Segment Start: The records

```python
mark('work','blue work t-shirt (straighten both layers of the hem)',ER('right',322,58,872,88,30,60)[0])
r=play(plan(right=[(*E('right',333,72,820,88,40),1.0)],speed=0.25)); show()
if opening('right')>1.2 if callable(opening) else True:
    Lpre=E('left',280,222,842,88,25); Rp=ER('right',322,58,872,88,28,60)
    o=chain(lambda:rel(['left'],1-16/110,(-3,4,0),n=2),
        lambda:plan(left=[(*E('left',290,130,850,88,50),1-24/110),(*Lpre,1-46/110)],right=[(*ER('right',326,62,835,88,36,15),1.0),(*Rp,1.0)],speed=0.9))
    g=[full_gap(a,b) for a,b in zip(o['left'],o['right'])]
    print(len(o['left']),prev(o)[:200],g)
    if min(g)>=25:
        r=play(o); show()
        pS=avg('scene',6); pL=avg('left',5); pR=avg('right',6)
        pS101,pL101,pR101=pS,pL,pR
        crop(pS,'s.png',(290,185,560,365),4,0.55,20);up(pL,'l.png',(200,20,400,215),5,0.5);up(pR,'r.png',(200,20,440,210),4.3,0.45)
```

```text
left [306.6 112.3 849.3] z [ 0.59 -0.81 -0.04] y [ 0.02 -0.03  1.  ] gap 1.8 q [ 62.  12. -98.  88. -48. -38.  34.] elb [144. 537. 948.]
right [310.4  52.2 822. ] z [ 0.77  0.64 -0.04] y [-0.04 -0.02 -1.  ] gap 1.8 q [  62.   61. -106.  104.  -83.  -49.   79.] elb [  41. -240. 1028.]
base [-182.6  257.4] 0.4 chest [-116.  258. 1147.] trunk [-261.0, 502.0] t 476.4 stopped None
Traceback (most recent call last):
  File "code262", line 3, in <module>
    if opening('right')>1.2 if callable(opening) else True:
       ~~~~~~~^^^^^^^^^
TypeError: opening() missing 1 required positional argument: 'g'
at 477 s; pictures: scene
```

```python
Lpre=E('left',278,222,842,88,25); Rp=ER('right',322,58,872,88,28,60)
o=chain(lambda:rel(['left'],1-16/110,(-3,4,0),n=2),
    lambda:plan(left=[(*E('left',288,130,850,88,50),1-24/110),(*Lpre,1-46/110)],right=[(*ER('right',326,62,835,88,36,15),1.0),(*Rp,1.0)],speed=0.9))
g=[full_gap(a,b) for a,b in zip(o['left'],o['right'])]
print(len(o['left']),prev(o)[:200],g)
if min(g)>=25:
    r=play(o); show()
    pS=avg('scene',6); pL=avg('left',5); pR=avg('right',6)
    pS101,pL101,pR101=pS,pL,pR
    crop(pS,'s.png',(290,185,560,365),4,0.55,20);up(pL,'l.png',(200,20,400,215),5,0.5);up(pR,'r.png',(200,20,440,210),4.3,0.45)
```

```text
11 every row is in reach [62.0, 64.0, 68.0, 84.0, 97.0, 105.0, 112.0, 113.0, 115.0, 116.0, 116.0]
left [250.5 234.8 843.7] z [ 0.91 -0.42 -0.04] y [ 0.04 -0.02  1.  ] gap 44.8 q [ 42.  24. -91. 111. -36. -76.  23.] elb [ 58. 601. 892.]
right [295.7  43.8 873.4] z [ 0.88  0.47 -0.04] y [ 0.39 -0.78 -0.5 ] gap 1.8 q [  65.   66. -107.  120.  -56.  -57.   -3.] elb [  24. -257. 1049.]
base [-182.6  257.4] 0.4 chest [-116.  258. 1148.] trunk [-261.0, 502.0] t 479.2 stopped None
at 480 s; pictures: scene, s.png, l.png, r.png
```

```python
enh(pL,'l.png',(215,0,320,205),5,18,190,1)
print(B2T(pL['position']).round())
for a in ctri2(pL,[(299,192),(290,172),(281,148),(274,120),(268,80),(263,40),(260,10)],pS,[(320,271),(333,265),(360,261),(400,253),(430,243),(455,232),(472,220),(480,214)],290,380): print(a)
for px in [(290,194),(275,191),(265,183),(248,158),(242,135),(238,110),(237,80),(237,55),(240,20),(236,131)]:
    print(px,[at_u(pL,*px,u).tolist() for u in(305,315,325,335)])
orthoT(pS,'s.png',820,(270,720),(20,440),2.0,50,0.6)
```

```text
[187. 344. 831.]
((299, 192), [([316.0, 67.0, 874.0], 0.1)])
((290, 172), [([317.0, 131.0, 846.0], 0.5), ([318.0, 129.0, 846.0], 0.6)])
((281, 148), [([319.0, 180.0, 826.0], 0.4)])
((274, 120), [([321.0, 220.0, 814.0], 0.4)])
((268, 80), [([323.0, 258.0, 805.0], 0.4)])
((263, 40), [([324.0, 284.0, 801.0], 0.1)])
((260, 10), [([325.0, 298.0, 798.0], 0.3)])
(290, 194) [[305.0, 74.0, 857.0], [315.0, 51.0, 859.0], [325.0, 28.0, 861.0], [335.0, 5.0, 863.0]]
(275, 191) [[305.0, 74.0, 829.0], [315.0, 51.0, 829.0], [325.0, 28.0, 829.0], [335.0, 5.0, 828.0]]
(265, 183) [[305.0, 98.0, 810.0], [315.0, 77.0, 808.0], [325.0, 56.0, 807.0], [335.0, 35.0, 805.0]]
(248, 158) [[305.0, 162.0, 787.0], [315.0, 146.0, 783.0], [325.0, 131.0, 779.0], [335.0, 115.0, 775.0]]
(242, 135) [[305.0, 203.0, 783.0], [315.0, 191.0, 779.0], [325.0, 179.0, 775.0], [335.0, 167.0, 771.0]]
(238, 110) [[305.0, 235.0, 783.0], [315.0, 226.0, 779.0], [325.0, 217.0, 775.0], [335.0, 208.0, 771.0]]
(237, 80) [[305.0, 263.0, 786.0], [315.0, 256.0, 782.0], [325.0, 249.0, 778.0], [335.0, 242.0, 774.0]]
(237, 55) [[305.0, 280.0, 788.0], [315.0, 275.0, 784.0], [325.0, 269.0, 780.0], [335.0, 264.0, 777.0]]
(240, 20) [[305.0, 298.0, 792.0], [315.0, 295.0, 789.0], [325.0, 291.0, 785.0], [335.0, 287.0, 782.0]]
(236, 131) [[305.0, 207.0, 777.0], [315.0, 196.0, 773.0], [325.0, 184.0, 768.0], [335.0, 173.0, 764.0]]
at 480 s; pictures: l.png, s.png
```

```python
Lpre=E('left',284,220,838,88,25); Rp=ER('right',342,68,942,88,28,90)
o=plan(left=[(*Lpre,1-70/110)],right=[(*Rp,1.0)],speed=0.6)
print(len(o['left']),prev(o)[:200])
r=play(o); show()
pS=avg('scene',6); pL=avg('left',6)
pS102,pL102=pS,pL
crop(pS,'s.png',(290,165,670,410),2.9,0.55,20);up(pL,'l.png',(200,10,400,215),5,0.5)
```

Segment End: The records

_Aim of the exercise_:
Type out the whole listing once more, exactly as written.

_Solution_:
```python
mark('work','blue work t-shirt (straighten both layers of the hem)',ER('right',322,58,872,88,30,60)[0])
r=play(plan(right=[(*E('right',333,72,820,88,40),1.0)],speed=0.25)); show()
if opening('right')>1.2 if callable(opening) else True:
    Lpre=E('left',280,222,842,88,25); Rp=ER('right',322,58,872,88,28,60)
    o=chain(lambda:rel(['left'],1-16/110,(-3,4,0),n=2),
        lambda:plan(left=[(*E('left',290,130,850,88,50),1-24/110),(*Lpre,1-46/110)],right=[(*ER('right',326,62,835,88,36,15),1.0),(*Rp,1.0)],speed=0.9))
    g=[full_gap(a,b) for a,b in zip(o['left'],o['right'])]
    print(len(o['left']),prev(o)[:200],g)
    if min(g)>=25:
        r=play(o); show()
        pS=avg('scene',6); pL=avg('left',5); pR=avg('right',6)
        pS101,pL101,pR101=pS,pL,pR
        crop(pS,'s.png',(290,185,560,365),4,0.55,20);up(pL,'l.png',(200,20,400,215),5,0.5);up(pR,'r.png',(200,20,440,210),4.3,0.45)
```

```text
left [306.6 112.3 849.3] z [ 0.59 -0.81 -0.04] y [ 0.02 -0.03  1.  ] gap 1.8 q [ 62.  12. -98.  88. -48. -38.  34.] elb [144. 537. 948.]
right [310.4  52.2 822. ] z [ 0.77  0.64 -0.04] y [-0.04 -0.02 -1.  ] gap 1.8 q [  62.   61. -106.  104.  -83.  -49.   79.] elb [  41. -240. 1028.]
base [-182.6  257.4] 0.4 chest [-116.  258. 1147.] trunk [-261.0, 502.0] t 476.4 stopped None
Traceback (most recent call last):
  File "code262", line 3, in <module>
    if opening('right')>1.2 if callable(opening) else True:
       ~~~~~~~^^^^^^^^^
TypeError: opening() missing 1 required positional argument: 'g'
at 477 s; pictures: scene
```

```python
Lpre=E('left',278,222,842,88,25); Rp=ER('right',322,58,872,88,28,60)
o=chain(lambda:rel(['left'],1-16/110,(-3,4,0),n=2),
    lambda:plan(left=[(*E('left',288,130,850,88,50),1-24/110),(*Lpre,1-46/110)],right=[(*ER('right',326,62,835,88,36,15),1.0),(*Rp,1.0)],speed=0.9))
g=[full_gap(a,b) for a,b in zip(o['left'],o['right'])]
print(len(o['left']),prev(o)[:200],g)
if min(g)>=25:
    r=play(o); show()
    pS=avg('scene',6); pL=avg('left',5); pR=avg('right',6)
    pS101,pL101,pR101=pS,pL,pR
    crop(pS,'s.png',(290,185,560,365),4,0.55,20);up(pL,'l.png',(200,20,400,215),5,0.5);up(pR,'r.png',(200,20,440,210),4.3,0.45)
```

```text
11 every row is in reach [62.0, 64.0, 68.0, 84.0, 97.0, 105.0, 112.0, 113.0, 115.0, 116.0, 116.0]
left [250.5 234.8 843.7] z [ 0.91 -0.42 -0.04] y [ 0.04 -0.02  1.  ] gap 44.8 q [ 42.  24. -91. 111. -36. -76.  23.] elb [ 58. 601. 892.]
right [295.7  43.8 873.4] z [ 0.88  0.47 -0.04] y [ 0.39 -0.78 -0.5 ] gap 1.8 q [  65.   66. -107.  120.  -56.  -57.   -3.] elb [  24. -257. 1049.]
base [-182.6  257.4] 0.4 chest [-116.  258. 1148.] trunk [-261.0, 502.0] t 479.2 stopped None
at 480 s; pictures: scene, s.png, l.png, r.png
```

```python
enh(pL,'l.png',(215,0,320,205),5,18,190,1)
print(B2T(pL['position']).round())
for a in ctri2(pL,[(299,192),(290,172),(281,148),(274,120),(268,80),(263,40),(260,10)],pS,[(320,271),(333,265),(360,261),(400,253),(430,243),(455,232),(472,220),(480,214)],290,380): print(a)
for px in [(290,194),(275,191),(265,183),(248,158),(242,135),(238,110),(237,80),(237,55),(240,20),(236,131)]:
    print(px,[at_u(pL,*px,u).tolist() for u in(305,315,325,335)])
orthoT(pS,'s.png',820,(270,720),(20,440),2.0,50,0.6)
```

```text
[187. 344. 831.]
((299, 192), [([316.0, 67.0, 874.0], 0.1)])
((290, 172), [([317.0, 131.0, 846.0], 0.5), ([318.0, 129.0, 846.0], 0.6)])
((281, 148), [([319.0, 180.0, 826.0], 0.4)])
((274, 120), [([321.0, 220.0, 814.0], 0.4)])
((268, 80), [([323.0, 258.0, 805.0], 0.4)])
((263, 40), [([324.0, 284.0, 801.0], 0.1)])
((260, 10), [([325.0, 298.0, 798.0], 0.3)])
(290, 194) [[305.0, 74.0, 857.0], [315.0, 51.0, 859.0], [325.0, 28.0, 861.0], [335.0, 5.0, 863.0]]
(275, 191) [[305.0, 74.0, 829.0], [315.0, 51.0, 829.0], [325.0, 28.0, 829.0], [335.0, 5.0, 828.0]]
(265, 183) [[305.0, 98.0, 810.0], [315.0, 77.0, 808.0], [325.0, 56.0, 807.0], [335.0, 35.0, 805.0]]
(248, 158) [[305.0, 162.0, 787.0], [315.0, 146.0, 783.0], [325.0, 131.0, 779.0], [335.0, 115.0, 775.0]]
(242, 135) [[305.0, 203.0, 783.0], [315.0, 191.0, 779.0], [325.0, 179.0, 775.0], [335.0, 167.0, 771.0]]
(238, 110) [[305.0, 235.0, 783.0], [315.0, 226.0, 779.0], [325.0, 217.0, 775.0], [335.0, 208.0, 771.0]]
(237, 80) [[305.0, 263.0, 786.0], [315.0, 256.0, 782.0], [325.0, 249.0, 778.0], [335.0, 242.0, 774.0]]
(237, 55) [[305.0, 280.0, 788.0], [315.0, 275.0, 784.0], [325.0, 269.0, 780.0], [335.0, 264.0, 777.0]]
(240, 20) [[305.0, 298.0, 792.0], [315.0, 295.0, 789.0], [325.0, 291.0, 785.0], [335.0, 287.0, 782.0]]
(236, 131) [[305.0, 207.0, 777.0], [315.0, 196.0, 773.0], [325.0, 184.0, 768.0], [335.0, 173.0, 764.0]]
at 480 s; pictures: l.png, s.png
```

```python
Lpre=E('left',284,220,838,88,25); Rp=ER('right',342,68,942,88,28,90)
o=plan(left=[(*Lpre,1-70/110)],right=[(*Rp,1.0)],speed=0.6)
print(len(o['left']),prev(o)[:200])
r=play(o); show()
pS=avg('scene',6); pL=avg('left',6)
pS102,pL102=pS,pL
crop(pS,'s.png',(290,165,670,410),2.9,0.55,20);up(pL,'l.png',(200,10,400,215),5,0.5)
```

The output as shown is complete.